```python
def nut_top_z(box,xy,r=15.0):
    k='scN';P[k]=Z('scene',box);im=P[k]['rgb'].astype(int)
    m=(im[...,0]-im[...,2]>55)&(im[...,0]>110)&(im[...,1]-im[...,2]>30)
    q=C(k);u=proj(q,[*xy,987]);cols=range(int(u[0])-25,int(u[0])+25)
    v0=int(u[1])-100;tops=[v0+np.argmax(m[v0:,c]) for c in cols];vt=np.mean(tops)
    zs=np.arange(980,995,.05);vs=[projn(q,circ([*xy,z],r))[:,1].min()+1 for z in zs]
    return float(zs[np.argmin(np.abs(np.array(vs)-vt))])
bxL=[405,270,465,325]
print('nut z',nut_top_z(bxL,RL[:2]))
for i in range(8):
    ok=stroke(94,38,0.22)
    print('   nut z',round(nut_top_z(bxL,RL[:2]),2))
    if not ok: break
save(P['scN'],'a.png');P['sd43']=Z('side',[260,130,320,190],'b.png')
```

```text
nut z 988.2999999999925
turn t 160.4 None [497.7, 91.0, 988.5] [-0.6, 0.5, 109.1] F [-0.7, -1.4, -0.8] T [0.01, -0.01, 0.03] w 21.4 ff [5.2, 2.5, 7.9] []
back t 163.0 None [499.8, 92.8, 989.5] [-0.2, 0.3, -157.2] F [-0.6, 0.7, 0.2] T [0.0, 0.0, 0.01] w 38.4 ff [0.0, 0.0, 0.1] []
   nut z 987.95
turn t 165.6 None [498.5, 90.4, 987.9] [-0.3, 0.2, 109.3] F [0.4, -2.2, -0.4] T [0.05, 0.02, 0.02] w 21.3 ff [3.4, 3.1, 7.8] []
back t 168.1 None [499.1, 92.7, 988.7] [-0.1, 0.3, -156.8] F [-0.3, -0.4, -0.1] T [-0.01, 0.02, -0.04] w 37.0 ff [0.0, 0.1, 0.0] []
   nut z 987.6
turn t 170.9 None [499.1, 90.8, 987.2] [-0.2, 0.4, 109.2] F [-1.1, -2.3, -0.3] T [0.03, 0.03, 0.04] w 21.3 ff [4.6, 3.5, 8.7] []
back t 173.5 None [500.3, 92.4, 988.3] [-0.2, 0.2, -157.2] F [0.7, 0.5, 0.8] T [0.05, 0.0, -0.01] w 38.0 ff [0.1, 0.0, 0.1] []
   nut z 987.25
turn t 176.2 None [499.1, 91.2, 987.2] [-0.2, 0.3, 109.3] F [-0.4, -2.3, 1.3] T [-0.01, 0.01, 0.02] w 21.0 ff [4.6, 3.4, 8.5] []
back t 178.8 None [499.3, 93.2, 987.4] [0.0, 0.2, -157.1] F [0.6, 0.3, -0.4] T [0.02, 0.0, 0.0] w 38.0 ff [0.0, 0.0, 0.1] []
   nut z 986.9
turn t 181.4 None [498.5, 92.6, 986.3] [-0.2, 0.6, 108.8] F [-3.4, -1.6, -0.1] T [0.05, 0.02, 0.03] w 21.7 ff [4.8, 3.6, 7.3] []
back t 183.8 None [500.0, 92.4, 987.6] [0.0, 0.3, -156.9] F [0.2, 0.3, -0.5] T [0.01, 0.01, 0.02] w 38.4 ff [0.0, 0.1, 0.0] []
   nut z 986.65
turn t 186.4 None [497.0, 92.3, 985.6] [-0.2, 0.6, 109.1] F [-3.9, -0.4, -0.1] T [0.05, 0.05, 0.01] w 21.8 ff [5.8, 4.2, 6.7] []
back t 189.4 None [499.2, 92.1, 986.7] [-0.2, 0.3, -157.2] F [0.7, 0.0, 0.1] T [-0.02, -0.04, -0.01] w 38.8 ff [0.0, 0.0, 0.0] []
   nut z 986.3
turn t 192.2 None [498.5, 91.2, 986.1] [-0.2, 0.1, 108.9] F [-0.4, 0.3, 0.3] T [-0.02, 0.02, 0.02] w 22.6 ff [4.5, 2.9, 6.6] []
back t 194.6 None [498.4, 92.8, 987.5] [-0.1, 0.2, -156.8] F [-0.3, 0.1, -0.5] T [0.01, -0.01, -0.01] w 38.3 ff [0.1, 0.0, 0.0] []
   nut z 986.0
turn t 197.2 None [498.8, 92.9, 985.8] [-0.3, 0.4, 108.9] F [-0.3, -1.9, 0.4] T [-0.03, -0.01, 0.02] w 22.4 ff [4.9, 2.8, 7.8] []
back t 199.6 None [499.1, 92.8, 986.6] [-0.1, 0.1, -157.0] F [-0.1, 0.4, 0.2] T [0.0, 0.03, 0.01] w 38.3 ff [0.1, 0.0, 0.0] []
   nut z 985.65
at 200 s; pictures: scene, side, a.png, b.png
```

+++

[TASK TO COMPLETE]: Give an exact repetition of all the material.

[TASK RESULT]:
```python
def nut_top_z(box,xy,r=15.0):
    k='scN';P[k]=Z('scene',box);im=P[k]['rgb'].astype(int)
    m=(im[...,0]-im[...,2]>55)&(im[...,0]>110)&(im[...,1]-im[...,2]>30)
    q=C(k);u=proj(q,[*xy,987]);cols=range(int(u[0])-25,int(u[0])+25)
    v0=int(u[1])-100;tops=[v0+np.argmax(m[v0:,c]) for c in cols];vt=np.mean(tops)
    zs=np.arange(980,995,.05);vs=[projn(q,circ([*xy,z],r))[:,1].min()+1 for z in zs]
    return float(zs[np.argmin(np.abs(np.array(vs)-vt))])
bxL=[405,270,465,325]
print('nut z',nut_top_z(bxL,RL[:2]))
for i in range(8):
    ok=stroke(94,38,0.22)
    print('   nut z',round(nut_top_z(bxL,RL[:2]),2))
    if not ok: break
save(P['scN'],'a.png');P['sd43']=Z('side',[260,130,320,190],'b.png')
```

```text
nut z 988.2999999999925
turn t 160.4 None [497.7, 91.0, 988.5] [-0.6, 0.5, 109.1] F [-0.7, -1.4, -0.8] T [0.01, -0.01, 0.03] w 21.4 ff [5.2, 2.5, 7.9] []
back t 163.0 None [499.8, 92.8, 989.5] [-0.2, 0.3, -157.2] F [-0.6, 0.7, 0.2] T [0.0, 0.0, 0.01] w 38.4 ff [0.0, 0.0, 0.1] []
   nut z 987.95
turn t 165.6 None [498.5, 90.4, 987.9] [-0.3, 0.2, 109.3] F [0.4, -2.2, -0.4] T [0.05, 0.02, 0.02] w 21.3 ff [3.4, 3.1, 7.8] []
back t 168.1 None [499.1, 92.7, 988.7] [-0.1, 0.3, -156.8] F [-0.3, -0.4, -0.1] T [-0.01, 0.02, -0.04] w 37.0 ff [0.0, 0.1, 0.0] []
   nut z 987.6
turn t 170.9 None [499.1, 90.8, 987.2] [-0.2, 0.4, 109.2] F [-1.1, -2.3, -0.3] T [0.03, 0.03, 0.04] w 21.3 ff [4.6, 3.5, 8.7] []
back t 173.5 None [500.3, 92.4, 988.3] [-0.2, 0.2, -157.2] F [0.7, 0.5, 0.8] T [0.05, 0.0, -0.01] w 38.0 ff [0.1, 0.0, 0.1] []
   nut z 987.25
turn t 176.2 None [499.1, 91.2, 987.2] [-0.2, 0.3, 109.3] F [-0.4, -2.3, 1.3] T [-0.01, 0.01, 0.02] w 21.0 ff [4.6, 3.4, 8.5] []
back t 178.8 None [499.3, 93.2, 987.4] [0.0, 0.2, -157.1] F [0.6, 0.3, -0.4] T [0.02, 0.0, 0.0] w 38.0 ff [0.0, 0.0, 0.1] []
   nut z 986.9
turn t 181.4 None [498.5, 92.6, 986.3] [-0.2, 0.6, 108.8] F [-3.4, -1.6, -0.1] T [0.05, 0.02, 0.03] w 21.7 ff [4.8, 3.6, 7.3] []
back t 183.8 None [500.0, 92.4, 987.6] [0.0, 0.3, -156.9] F [0.2, 0.3, -0.5] T [0.01, 0.01, 0.02] w 38.4 ff [0.0, 0.1, 0.0] []
   nut z 986.65
turn t 186.4 None [497.0, 92.3, 985.6] [-0.2, 0.6, 109.1] F [-3.9, -0.4, -0.1] T [0.05, 0.05, 0.01] w 21.8 ff [5.8, 4.2, 6.7] []
back t 189.4 None [499.2, 92.1, 986.7] [-0.2, 0.3, -157.2] F [0.7, 0.0, 0.1] T [-0.02, -0.04, -0.01] w 38.8 ff [0.0, 0.0, 0.0] []
   nut z 986.3
turn t 192.2 None [498.5, 91.2, 986.1] [-0.2, 0.1, 108.9] F [-0.4, 0.3, 0.3] T [-0.02, 0.02, 0.02] w 22.6 ff [4.5, 2.9, 6.6] []
back t 194.6 None [498.4, 92.8, 987.5] [-0.1, 0.2, -156.8] F [-0.3, 0.1, -0.5] T [0.01, -0.01, -0.01] w 38.3 ff [0.1, 0.0, 0.0] []
   nut z 986.0
turn t 197.2 None [498.8, 92.9, 985.8] [-0.3, 0.4, 108.9] F [-0.3, -1.9, 0.4] T [-0.03, -0.01, 0.02] w 22.4 ff [4.9, 2.8, 7.8] []
back t 199.6 None [499.1, 92.8, 986.6] [-0.1, 0.1, -157.0] F [-0.1, 0.4, 0.2] T [0.0, 0.03, 0.01] w 38.3 ff [0.1, 0.0, 0.0] []
   nut z 985.65
at 200 s; pictures: scene, side, a.png, b.png
```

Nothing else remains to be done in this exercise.